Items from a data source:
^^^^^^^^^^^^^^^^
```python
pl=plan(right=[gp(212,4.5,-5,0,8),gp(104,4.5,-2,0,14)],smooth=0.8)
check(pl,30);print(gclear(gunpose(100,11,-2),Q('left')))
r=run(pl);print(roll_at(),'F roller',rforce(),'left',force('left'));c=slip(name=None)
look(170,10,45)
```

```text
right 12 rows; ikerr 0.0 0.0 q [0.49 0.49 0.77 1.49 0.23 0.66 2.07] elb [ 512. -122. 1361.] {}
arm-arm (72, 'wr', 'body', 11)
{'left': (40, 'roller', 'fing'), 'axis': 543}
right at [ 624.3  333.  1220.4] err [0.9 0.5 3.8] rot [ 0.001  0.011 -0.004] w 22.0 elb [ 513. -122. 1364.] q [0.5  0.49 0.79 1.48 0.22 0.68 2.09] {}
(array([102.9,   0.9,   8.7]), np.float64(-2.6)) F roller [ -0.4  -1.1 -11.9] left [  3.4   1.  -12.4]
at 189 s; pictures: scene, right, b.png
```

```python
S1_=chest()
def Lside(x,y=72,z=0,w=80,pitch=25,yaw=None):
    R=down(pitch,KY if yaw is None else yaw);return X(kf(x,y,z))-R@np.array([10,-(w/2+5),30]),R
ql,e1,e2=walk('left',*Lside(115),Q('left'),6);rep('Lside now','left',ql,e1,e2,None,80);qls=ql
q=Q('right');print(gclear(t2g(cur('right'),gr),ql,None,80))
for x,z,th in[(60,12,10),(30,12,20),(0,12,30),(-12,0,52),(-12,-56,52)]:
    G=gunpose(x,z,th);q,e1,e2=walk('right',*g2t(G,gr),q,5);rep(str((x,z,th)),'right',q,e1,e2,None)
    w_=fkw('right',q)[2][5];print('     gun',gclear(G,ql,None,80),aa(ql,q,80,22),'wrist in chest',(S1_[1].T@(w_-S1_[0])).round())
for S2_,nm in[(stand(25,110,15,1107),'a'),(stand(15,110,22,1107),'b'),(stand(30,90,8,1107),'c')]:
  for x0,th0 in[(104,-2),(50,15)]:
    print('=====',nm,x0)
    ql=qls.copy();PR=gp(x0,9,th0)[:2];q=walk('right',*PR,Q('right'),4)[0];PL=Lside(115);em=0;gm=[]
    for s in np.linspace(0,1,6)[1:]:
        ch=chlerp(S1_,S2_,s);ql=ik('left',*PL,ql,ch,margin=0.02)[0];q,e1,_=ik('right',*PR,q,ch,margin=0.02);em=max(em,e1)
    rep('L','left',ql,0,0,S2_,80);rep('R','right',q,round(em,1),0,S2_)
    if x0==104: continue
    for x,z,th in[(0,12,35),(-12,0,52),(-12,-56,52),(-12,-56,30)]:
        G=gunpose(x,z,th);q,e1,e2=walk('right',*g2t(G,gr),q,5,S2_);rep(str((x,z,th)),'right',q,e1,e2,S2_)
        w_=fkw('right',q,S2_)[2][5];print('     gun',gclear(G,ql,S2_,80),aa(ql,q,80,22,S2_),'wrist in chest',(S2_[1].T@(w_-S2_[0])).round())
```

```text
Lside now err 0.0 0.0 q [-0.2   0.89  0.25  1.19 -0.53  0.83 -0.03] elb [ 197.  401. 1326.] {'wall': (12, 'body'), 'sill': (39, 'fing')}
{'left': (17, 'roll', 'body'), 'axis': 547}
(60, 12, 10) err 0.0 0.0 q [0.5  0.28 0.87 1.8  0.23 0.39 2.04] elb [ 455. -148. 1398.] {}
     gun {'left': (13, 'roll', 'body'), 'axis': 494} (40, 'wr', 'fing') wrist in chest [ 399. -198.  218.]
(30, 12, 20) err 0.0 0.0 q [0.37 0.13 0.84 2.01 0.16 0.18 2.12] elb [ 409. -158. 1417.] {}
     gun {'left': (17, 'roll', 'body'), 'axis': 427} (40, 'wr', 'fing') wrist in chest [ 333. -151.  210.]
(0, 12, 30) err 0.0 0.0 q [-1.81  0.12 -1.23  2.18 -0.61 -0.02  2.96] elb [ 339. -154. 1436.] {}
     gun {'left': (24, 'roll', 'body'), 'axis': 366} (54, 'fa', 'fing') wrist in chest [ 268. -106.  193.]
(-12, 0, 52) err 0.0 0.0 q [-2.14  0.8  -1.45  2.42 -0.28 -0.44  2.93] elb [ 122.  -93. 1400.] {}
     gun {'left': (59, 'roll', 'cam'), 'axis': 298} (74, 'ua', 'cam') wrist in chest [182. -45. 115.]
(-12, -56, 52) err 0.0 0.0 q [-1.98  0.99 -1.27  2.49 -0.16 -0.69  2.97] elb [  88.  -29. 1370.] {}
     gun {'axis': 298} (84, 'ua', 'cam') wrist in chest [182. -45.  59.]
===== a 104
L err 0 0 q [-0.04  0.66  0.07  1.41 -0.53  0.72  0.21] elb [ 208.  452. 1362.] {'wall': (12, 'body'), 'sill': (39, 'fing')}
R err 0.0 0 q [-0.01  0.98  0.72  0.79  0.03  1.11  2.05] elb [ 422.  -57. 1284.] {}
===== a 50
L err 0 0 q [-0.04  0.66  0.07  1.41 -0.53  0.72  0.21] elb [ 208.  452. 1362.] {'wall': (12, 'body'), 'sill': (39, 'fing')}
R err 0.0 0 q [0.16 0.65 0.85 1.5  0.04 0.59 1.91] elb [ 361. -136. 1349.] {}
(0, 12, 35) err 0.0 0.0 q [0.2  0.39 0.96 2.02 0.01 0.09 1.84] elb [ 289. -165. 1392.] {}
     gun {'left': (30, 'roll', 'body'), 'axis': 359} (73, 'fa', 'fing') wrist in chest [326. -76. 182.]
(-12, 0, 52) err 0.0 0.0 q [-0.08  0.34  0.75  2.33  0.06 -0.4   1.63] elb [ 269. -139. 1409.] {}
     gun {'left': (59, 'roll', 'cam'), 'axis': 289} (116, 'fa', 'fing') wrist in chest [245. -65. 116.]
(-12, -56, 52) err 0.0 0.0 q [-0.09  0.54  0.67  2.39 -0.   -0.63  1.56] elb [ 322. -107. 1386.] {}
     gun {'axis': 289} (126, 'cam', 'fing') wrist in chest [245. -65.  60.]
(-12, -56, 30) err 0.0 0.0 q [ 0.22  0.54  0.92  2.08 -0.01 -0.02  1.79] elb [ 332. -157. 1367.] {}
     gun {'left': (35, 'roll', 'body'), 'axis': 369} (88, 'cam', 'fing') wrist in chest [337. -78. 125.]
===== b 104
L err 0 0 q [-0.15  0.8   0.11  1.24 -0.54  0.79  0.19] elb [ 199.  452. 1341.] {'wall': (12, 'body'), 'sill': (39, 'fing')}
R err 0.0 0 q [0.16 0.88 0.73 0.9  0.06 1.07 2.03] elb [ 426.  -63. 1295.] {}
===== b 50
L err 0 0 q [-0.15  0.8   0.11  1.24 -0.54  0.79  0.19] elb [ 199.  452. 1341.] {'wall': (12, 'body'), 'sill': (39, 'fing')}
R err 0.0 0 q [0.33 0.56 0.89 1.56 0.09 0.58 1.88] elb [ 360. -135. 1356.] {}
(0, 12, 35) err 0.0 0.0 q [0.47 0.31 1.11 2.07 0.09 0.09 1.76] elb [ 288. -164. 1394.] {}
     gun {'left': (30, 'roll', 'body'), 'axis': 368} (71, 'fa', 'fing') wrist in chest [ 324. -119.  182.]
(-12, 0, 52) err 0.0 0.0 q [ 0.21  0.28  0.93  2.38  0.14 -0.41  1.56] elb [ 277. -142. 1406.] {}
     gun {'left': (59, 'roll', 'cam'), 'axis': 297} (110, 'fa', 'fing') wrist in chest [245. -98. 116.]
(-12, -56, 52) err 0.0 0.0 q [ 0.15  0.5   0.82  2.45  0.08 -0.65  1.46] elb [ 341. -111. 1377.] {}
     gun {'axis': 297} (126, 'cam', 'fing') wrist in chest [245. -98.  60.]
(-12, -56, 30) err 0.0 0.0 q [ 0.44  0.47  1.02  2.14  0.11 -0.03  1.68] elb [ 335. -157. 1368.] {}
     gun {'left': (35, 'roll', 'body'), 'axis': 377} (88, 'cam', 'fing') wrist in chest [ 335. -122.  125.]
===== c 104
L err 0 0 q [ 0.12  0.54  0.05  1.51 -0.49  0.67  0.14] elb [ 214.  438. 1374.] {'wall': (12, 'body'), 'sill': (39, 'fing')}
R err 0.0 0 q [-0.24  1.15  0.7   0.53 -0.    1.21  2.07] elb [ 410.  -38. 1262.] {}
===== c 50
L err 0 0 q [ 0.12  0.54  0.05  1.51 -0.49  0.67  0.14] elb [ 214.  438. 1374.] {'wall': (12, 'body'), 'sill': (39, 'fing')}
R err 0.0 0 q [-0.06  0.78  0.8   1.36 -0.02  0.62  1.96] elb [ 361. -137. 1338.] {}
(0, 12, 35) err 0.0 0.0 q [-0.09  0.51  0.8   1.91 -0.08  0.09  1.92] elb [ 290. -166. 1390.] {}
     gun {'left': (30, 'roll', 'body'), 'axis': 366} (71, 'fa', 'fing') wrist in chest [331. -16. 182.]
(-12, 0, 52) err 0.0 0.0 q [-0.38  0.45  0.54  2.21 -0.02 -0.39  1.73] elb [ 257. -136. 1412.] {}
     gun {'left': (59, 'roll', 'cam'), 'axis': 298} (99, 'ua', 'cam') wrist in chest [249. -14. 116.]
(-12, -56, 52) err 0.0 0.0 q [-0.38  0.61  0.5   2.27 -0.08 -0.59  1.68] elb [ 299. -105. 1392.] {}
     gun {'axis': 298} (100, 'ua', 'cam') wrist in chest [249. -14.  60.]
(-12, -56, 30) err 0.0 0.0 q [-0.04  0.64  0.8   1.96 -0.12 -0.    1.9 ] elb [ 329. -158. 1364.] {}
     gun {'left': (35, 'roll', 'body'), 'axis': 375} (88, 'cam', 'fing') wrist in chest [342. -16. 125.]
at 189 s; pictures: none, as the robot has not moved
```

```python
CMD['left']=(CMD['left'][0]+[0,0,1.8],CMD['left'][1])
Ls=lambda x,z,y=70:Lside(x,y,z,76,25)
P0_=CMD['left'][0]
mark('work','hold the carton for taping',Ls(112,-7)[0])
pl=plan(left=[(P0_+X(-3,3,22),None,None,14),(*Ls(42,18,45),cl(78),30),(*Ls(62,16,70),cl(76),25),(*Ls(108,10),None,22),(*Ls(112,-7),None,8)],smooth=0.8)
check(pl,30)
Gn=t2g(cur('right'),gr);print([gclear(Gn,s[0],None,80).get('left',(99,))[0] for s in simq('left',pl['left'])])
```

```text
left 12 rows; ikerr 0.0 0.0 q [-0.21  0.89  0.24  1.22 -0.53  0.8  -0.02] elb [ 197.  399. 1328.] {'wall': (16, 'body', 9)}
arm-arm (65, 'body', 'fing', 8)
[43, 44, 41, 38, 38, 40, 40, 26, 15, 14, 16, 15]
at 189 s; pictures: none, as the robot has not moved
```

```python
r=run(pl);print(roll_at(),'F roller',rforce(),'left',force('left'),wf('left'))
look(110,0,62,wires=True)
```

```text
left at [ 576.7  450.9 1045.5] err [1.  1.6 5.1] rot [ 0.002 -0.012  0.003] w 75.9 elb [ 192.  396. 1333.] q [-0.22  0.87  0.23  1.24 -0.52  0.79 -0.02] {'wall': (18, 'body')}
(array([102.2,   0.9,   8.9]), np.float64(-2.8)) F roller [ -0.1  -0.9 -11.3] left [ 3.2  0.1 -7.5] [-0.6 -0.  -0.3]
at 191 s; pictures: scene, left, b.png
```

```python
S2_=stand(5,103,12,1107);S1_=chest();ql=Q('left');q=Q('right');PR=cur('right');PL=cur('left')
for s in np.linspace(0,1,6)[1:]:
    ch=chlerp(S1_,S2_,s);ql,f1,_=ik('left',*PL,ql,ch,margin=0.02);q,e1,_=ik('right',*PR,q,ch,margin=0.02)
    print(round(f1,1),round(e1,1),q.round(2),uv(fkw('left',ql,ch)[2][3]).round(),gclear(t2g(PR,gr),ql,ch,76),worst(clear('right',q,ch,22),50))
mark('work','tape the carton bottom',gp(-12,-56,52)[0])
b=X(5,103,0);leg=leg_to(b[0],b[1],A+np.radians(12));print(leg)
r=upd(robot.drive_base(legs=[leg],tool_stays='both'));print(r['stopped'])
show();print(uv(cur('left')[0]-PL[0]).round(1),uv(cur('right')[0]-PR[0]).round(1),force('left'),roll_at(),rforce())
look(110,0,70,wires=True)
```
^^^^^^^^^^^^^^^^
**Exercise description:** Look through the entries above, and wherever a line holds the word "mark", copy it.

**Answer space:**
mark('work','hold the carton for taping',Ls(112,-7)[0])
mark('work','tape the carton bottom',gp(-12,-56,52)[0])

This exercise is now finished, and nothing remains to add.